Горел курятник — и там и тут: и я и петух.

Дерево как пошло полыхать, только держись. Спасибо, ветер улетел куда-то в чембарские Тарханы к Лермонтову, что и спасло. И что могли, отстояли.

От курятника и кухни ничего не осталось. Моя комната выгорела. Смокинг сгорел и мой «подножный» чемодан, но Эрфуртская программа уцелела, только по краям, как углем.

Моя саговая хозяйка к своей сестре перешла: ее яйцеглазая сестра тоже куровод, держит и уток. А меня «временно» в ремонтируемый дом: «ход в окошко».

Как поземь — дым — я долго его буду чувствовать и гарь.

9. ХОД В ОКОШКО

Сколько раз я буду начинать жизнь? Из упора жить, несмотря ни на что. Живуч человек, даже ни на какую стать. Впереди будут три пожара: киевский и два петербургских; потом, вроде пожара, в войну наше возвращение из Германии в Россию (1914 г.) и переезд из России в Германию (1921 г.), а из Германии в Париж (1923 г.), и снова, а это пожара стоит — «оккупация», и затем с 1943 г., мой и вольный и вынужденный (моя белая палка) затвор. Беспощадное уничтожение вещей. И всякий раз новый порядок жизни без всякой мысли о прочности и постоянстве. Опустошение — пустыня — вот под каким законом пройдет моя жизнь.

И все-таки всегда я сохранял упор: надо уцелевшее поставить в какой-то ряд, перетряхнув; и еще: что-то закончу и примусь за новое. Затем меня никогда не покидают.

* * *

У меня такая комната, каких никогда не бывало. Стол по-человечески стоит крепко, не падает и пляшет — я мог бы разложить на нем, чтобы было все под рукой, если бы было что раскладывать. Ну, да вещи придут, я это заметил и до пожара, вещи меня любят: будут у меня и книги и всякие ненужные карандаши и гуммиластики.

Стол для меня первое, тоже и кровать не последнее. Моя кровать на кровать похожа, а не на переносный умывальник. И два стула, в любой ресторан подать не стыдно. На окне паутинная занавеска. А окно на улицу: любуйся на прохожих, а если пожарные или покойника пронесут, все как на ладошке, и у ворот через улицу разговор слышно до крепко досадного сплёва — последнее нечленораздельное у мыслящего существа при нехватке слов.

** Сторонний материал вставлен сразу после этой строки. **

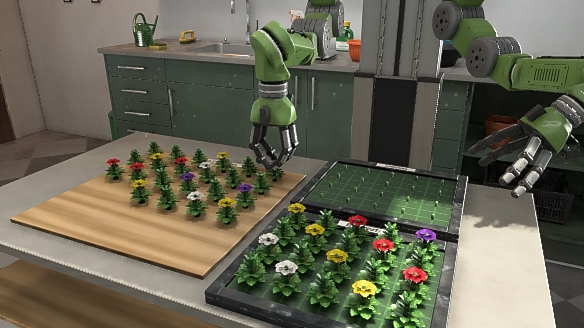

Я попал в эту комнату — да кому ж ее сдать: дом ремонтировался и как раз загорожен был вход. Оставалось одно: проникать в дом через окошко, о чем было и объявление на лоскутке линованной бумаги: «ход в окошко» — висит на покоробившейся двери, крестообразно, как дьяконский орарь, беспощадно вымазана известкой. Но и без объявления, кому очень надо, побродя по двору, в конце-то концов полезет в окошко, все равно, как нет вилки, зацепишь пальцами.

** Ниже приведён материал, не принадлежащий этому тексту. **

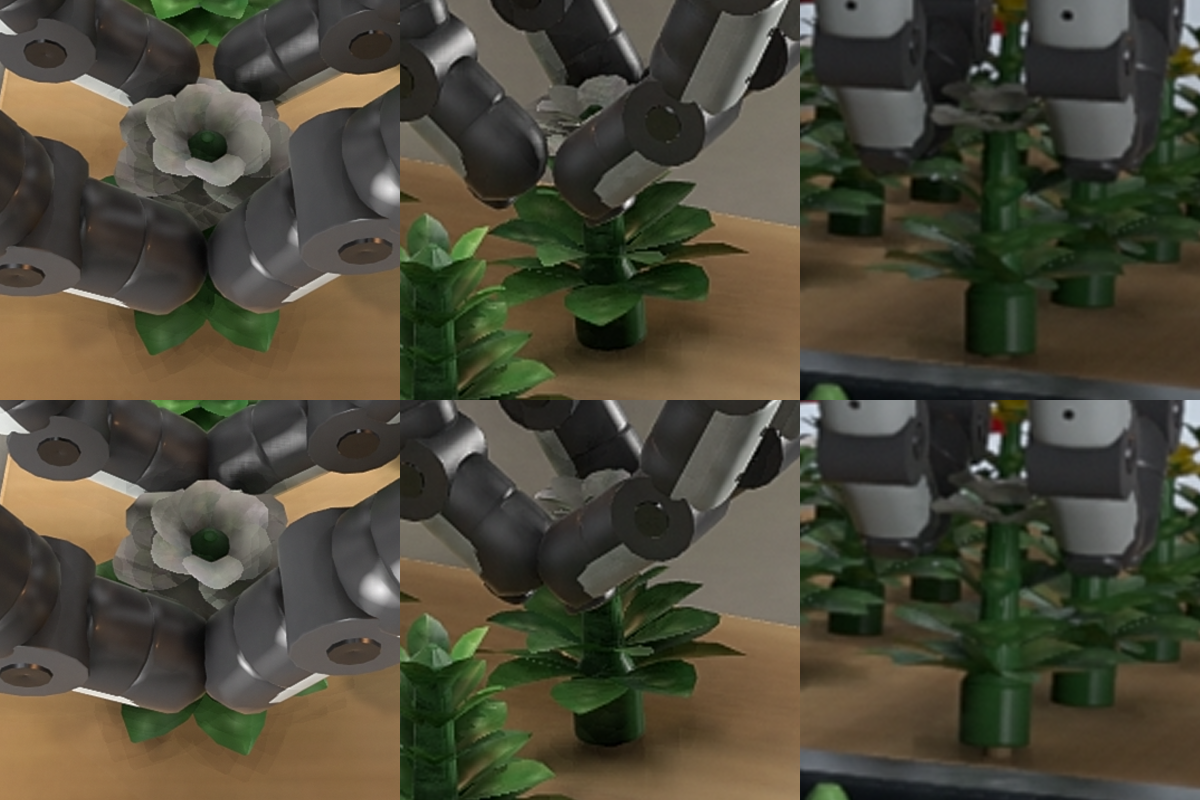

Мне-то через дверь или через окошко безразлично, но не думаю, чтобы кроме меня нашлись еще охотники. Оттого мне и комнату сдали с удовольствием. Одно стесняло: отсутствие всяких удобств, впрочем я тут временно.

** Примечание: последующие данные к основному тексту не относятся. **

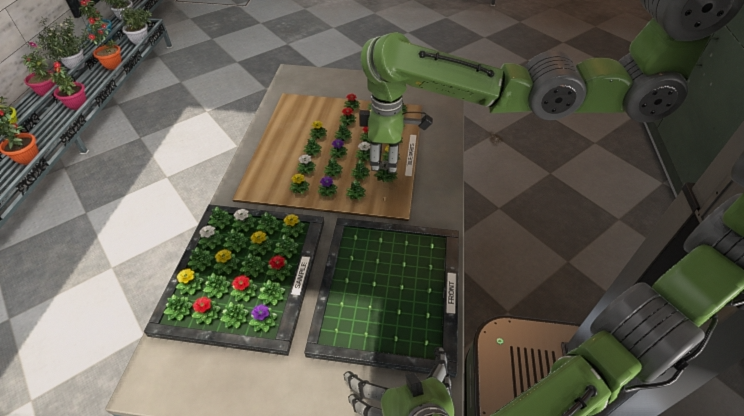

Моя хозяйка — Дарья Ивановна, а когда-то просто горничная Даша. Она с «хорошими манерами», чем и гордится: про цветы она не скажет, что поставила в «стакане», а непременно: «в бокал», а какой-нибудь «спиритический» трехногий столик подозрительного цвета для нее не иначе, как из «красного дерева». Она необыкновенно проворная и с глубокой затяжкой — ее рот прокурен и губы очерчены застарелым никотином.

Ее дочь — Саша, учится в Художественной школе, уязвленная в самое сердце мещанского самолюбия: дочь горничной! В противоположность суетящейся матери, она сидит и хлопает глазами.

Когда я увидел, что мой марксизм на нее никак, я взялся за рисование — не могу видеть праздно сидящего человека, как и медленно движущиеся очередные хвосты.